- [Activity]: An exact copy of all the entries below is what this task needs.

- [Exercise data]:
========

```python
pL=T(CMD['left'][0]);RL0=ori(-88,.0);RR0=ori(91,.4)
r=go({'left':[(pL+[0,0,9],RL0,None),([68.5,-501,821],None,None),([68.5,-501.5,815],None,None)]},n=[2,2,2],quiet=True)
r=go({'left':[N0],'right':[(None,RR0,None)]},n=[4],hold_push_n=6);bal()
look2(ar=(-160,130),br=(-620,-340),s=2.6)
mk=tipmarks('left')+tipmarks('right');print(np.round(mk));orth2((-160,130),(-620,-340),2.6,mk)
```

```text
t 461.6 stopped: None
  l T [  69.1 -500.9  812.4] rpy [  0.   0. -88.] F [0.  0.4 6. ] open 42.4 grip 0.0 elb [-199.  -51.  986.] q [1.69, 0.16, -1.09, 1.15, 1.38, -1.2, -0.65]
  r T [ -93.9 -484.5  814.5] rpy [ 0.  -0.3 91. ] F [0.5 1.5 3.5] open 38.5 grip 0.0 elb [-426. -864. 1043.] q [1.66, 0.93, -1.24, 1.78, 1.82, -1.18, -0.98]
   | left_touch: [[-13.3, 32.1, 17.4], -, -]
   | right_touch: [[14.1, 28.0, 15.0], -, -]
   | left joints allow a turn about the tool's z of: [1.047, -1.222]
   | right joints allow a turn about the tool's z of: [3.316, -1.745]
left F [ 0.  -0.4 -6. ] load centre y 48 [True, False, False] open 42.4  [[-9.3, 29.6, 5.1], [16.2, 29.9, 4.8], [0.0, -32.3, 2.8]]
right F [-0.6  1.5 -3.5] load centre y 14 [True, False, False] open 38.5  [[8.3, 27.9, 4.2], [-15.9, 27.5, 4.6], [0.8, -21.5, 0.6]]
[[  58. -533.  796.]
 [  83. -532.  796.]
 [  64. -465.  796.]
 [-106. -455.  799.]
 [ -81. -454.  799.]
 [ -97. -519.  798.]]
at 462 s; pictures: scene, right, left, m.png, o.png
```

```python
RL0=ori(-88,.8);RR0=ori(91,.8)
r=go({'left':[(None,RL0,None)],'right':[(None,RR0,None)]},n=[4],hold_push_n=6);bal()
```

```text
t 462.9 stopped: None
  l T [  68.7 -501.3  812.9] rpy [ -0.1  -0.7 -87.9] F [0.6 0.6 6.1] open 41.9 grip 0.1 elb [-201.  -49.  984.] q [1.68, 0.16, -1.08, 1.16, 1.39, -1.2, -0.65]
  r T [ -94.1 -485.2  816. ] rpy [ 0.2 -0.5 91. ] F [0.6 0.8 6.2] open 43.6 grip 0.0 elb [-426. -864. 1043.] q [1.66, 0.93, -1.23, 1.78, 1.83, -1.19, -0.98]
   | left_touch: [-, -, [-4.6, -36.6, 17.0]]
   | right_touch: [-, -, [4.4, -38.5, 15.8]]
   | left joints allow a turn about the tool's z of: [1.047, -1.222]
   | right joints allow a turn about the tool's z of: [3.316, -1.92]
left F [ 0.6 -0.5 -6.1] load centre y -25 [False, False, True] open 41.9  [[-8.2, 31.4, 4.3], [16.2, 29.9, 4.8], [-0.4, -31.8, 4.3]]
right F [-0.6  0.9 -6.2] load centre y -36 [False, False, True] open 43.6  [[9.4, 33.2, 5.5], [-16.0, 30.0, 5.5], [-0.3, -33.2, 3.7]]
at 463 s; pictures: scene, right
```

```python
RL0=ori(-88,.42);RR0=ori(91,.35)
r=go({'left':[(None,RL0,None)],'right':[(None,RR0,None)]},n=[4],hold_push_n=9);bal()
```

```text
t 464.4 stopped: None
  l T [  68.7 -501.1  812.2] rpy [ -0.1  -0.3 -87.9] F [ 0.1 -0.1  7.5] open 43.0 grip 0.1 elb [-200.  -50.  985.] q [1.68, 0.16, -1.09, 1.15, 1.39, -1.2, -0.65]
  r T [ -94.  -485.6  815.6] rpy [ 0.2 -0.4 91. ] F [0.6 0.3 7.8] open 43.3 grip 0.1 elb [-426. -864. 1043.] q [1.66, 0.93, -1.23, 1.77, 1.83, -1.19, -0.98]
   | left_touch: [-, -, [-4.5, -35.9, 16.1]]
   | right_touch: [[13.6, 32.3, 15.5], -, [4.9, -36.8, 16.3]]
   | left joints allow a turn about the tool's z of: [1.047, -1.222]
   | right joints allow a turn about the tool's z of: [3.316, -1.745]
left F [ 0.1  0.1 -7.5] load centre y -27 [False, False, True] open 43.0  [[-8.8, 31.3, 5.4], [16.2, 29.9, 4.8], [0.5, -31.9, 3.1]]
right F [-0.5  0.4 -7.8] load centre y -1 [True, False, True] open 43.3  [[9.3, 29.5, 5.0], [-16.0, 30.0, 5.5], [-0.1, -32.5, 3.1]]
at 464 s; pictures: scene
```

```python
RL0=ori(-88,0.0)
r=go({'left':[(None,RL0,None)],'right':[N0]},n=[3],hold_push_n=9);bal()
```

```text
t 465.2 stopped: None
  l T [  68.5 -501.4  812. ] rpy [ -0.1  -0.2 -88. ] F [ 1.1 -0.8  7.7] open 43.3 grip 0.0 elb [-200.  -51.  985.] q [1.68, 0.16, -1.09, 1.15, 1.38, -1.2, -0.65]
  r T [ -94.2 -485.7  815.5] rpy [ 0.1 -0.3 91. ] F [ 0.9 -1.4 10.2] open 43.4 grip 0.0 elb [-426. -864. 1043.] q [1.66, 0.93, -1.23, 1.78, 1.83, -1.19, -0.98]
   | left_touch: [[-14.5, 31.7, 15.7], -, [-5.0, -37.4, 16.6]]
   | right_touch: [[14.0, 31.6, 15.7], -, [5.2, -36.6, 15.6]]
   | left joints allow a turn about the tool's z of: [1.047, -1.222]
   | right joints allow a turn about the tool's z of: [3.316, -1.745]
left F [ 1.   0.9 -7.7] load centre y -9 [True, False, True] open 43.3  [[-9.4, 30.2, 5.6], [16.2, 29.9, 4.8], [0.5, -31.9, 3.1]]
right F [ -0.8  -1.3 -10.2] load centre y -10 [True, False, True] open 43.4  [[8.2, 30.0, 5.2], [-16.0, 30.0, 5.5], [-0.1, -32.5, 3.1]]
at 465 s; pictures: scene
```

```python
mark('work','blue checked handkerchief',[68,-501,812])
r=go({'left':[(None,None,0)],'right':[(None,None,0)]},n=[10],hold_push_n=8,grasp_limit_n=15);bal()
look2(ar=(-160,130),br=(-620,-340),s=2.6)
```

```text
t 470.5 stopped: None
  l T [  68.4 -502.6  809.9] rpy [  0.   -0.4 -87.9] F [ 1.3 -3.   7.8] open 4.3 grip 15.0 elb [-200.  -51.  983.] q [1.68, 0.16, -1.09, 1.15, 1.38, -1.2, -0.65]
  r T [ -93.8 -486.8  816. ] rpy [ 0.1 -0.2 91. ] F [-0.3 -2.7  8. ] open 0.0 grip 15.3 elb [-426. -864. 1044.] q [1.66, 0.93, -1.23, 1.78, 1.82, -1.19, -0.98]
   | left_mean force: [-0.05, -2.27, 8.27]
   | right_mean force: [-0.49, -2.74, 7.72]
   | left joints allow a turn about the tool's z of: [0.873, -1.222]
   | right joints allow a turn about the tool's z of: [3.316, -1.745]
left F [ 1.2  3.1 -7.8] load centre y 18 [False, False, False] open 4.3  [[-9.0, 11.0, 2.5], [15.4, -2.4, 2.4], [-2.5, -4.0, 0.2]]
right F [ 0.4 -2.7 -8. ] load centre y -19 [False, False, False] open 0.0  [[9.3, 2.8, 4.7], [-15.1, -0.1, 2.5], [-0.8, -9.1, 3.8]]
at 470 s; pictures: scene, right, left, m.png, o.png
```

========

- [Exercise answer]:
```python
pL=T(CMD['left'][0]);RL0=ori(-88,.0);RR0=ori(91,.4)
r=go({'left':[(pL+[0,0,9],RL0,None),([68.5,-501,821],None,None),([68.5,-501.5,815],None,None)]},n=[2,2,2],quiet=True)
r=go({'left':[N0],'right':[(None,RR0,None)]},n=[4],hold_push_n=6);bal()
look2(ar=(-160,130),br=(-620,-340),s=2.6)
mk=tipmarks('left')+tipmarks('right');print(np.round(mk));orth2((-160,130),(-620,-340),2.6,mk)
```

```text
t 461.6 stopped: None
  l T [  69.1 -500.9  812.4] rpy [  0.   0. -88.] F [0.  0.4 6. ] open 42.4 grip 0.0 elb [-199.  -51.  986.] q [1.69, 0.16, -1.09, 1.15, 1.38, -1.2, -0.65]
  r T [ -93.9 -484.5  814.5] rpy [ 0.  -0.3 91. ] F [0.5 1.5 3.5] open 38.5 grip 0.0 elb [-426. -864. 1043.] q [1.66, 0.93, -1.24, 1.78, 1.82, -1.18, -0.98]
   | left_touch: [[-13.3, 32.1, 17.4], -, -]
   | right_touch: [[14.1, 28.0, 15.0], -, -]
   | left joints allow a turn about the tool's z of: [1.047, -1.222]
   | right joints allow a turn about the tool's z of: [3.316, -1.745]
left F [ 0.  -0.4 -6. ] load centre y 48 [True, False, False] open 42.4  [[-9.3, 29.6, 5.1], [16.2, 29.9, 4.8], [0.0, -32.3, 2.8]]
right F [-0.6  1.5 -3.5] load centre y 14 [True, False, False] open 38.5  [[8.3, 27.9, 4.2], [-15.9, 27.5, 4.6], [0.8, -21.5, 0.6]]
[[  58. -533.  796.]
 [  83. -532.  796.]
 [  64. -465.  796.]
 [-106. -455.  799.]
 [ -81. -454.  799.]
 [ -97. -519.  798.]]
at 462 s; pictures: scene, right, left, m.png, o.png
```

```python
RL0=ori(-88,.8);RR0=ori(91,.8)
r=go({'left':[(None,RL0,None)],'right':[(None,RR0,None)]},n=[4],hold_push_n=6);bal()
```

```text
t 462.9 stopped: None
  l T [  68.7 -501.3  812.9] rpy [ -0.1  -0.7 -87.9] F [0.6 0.6 6.1] open 41.9 grip 0.1 elb [-201.  -49.  984.] q [1.68, 0.16, -1.08, 1.16, 1.39, -1.2, -0.65]
  r T [ -94.1 -485.2  816. ] rpy [ 0.2 -0.5 91. ] F [0.6 0.8 6.2] open 43.6 grip 0.0 elb [-426. -864. 1043.] q [1.66, 0.93, -1.23, 1.78, 1.83, -1.19, -0.98]
   | left_touch: [-, -, [-4.6, -36.6, 17.0]]
   | right_touch: [-, -, [4.4, -38.5, 15.8]]
   | left joints allow a turn about the tool's z of: [1.047, -1.222]
   | right joints allow a turn about the tool's z of: [3.316, -1.92]
left F [ 0.6 -0.5 -6.1] load centre y -25 [False, False, True] open 41.9  [[-8.2, 31.4, 4.3], [16.2, 29.9, 4.8], [-0.4, -31.8, 4.3]]
right F [-0.6  0.9 -6.2] load centre y -36 [False, False, True] open 43.6  [[9.4, 33.2, 5.5], [-16.0, 30.0, 5.5], [-0.3, -33.2, 3.7]]
at 463 s; pictures: scene, right
```

```python
RL0=ori(-88,.42);RR0=ori(91,.35)
r=go({'left':[(None,RL0,None)],'right':[(None,RR0,None)]},n=[4],hold_push_n=9);bal()
```

```text
t 464.4 stopped: None
  l T [  68.7 -501.1  812.2] rpy [ -0.1  -0.3 -87.9] F [ 0.1 -0.1  7.5] open 43.0 grip 0.1 elb [-200.  -50.  985.] q [1.68, 0.16, -1.09, 1.15, 1.39, -1.2, -0.65]
  r T [ -94.  -485.6  815.6] rpy [ 0.2 -0.4 91. ] F [0.6 0.3 7.8] open 43.3 grip 0.1 elb [-426. -864. 1043.] q [1.66, 0.93, -1.23, 1.77, 1.83, -1.19, -0.98]
   | left_touch: [-, -, [-4.5, -35.9, 16.1]]
   | right_touch: [[13.6, 32.3, 15.5], -, [4.9, -36.8, 16.3]]
   | left joints allow a turn about the tool's z of: [1.047, -1.222]
   | right joints allow a turn about the tool's z of: [3.316, -1.745]
left F [ 0.1  0.1 -7.5] load centre y -27 [False, False, True] open 43.0  [[-8.8, 31.3, 5.4], [16.2, 29.9, 4.8], [0.5, -31.9, 3.1]]
right F [-0.5  0.4 -7.8] load centre y -1 [True, False, True] open 43.3  [[9.3, 29.5, 5.0], [-16.0, 30.0, 5.5], [-0.1, -32.5, 3.1]]
at 464 s; pictures: scene
```

```python
RL0=ori(-88,0.0)
r=go({'left':[(None,RL0,None)],'right':[N0]},n=[3],hold_push_n=9);bal()
```

```text
t 465.2 stopped: None
  l T [  68.5 -501.4  812. ] rpy [ -0.1  -0.2 -88. ] F [ 1.1 -0.8  7.7] open 43.3 grip 0.0 elb [-200.  -51.  985.] q [1.68, 0.16, -1.09, 1.15, 1.38, -1.2, -0.65]
  r T [ -94.2 -485.7  815.5] rpy [ 0.1 -0.3 91. ] F [ 0.9 -1.4 10.2] open 43.4 grip 0.0 elb [-426. -864. 1043.] q [1.66, 0.93, -1.23, 1.78, 1.83, -1.19, -0.98]
   | left_touch: [[-14.5, 31.7, 15.7], -, [-5.0, -37.4, 16.6]]
   | right_touch: [[14.0, 31.6, 15.7], -, [5.2, -36.6, 15.6]]
   | left joints allow a turn about the tool's z of: [1.047, -1.222]
   | right joints allow a turn about the tool's z of: [3.316, -1.745]
left F [ 1.   0.9 -7.7] load centre y -9 [True, False, True] open 43.3  [[-9.4, 30.2, 5.6], [16.2, 29.9, 4.8], [0.5, -31.9, 3.1]]
right F [ -0.8  -1.3 -10.2] load centre y -10 [True, False, True] open 43.4  [[8.2, 30.0, 5.2], [-16.0, 30.0, 5.5], [-0.1, -32.5, 3.1]]
at 465 s; pictures: scene
```

```python
mark('work','blue checked handkerchief',[68,-501,812])
r=go({'left':[(None,None,0)],'right':[(None,None,0)]},n=[10],hold_push_n=8,grasp_limit_n=15);bal()
look2(ar=(-160,130),br=(-620,-340),s=2.6)
```

```text
t 470.5 stopped: None
  l T [  68.4 -502.6  809.9] rpy [  0.   -0.4 -87.9] F [ 1.3 -3.   7.8] open 4.3 grip 15.0 elb [-200.  -51.  983.] q [1.68, 0.16, -1.09, 1.15, 1.38, -1.2, -0.65]
  r T [ -93.8 -486.8  816. ] rpy [ 0.1 -0.2 91. ] F [-0.3 -2.7  8. ] open 0.0 grip 15.3 elb [-426. -864. 1044.] q [1.66, 0.93, -1.23, 1.78, 1.82, -1.19, -0.98]
   | left_mean force: [-0.05, -2.27, 8.27]
   | right_mean force: [-0.49, -2.74, 7.72]
   | left joints allow a turn about the tool's z of: [0.873, -1.222]
   | right joints allow a turn about the tool's z of: [3.316, -1.745]
left F [ 1.2  3.1 -7.8] load centre y 18 [False, False, False] open 4.3  [[-9.0, 11.0, 2.5], [15.4, -2.4, 2.4], [-2.5, -4.0, 0.2]]
right F [ 0.4 -2.7 -8. ] load centre y -19 [False, False, False] open 0.0  [[9.3, 2.8, 4.7], [-15.1, -0.1, 2.5], [-0.8, -9.1, 3.8]]
at 470 s; pictures: scene, right, left, m.png, o.png
```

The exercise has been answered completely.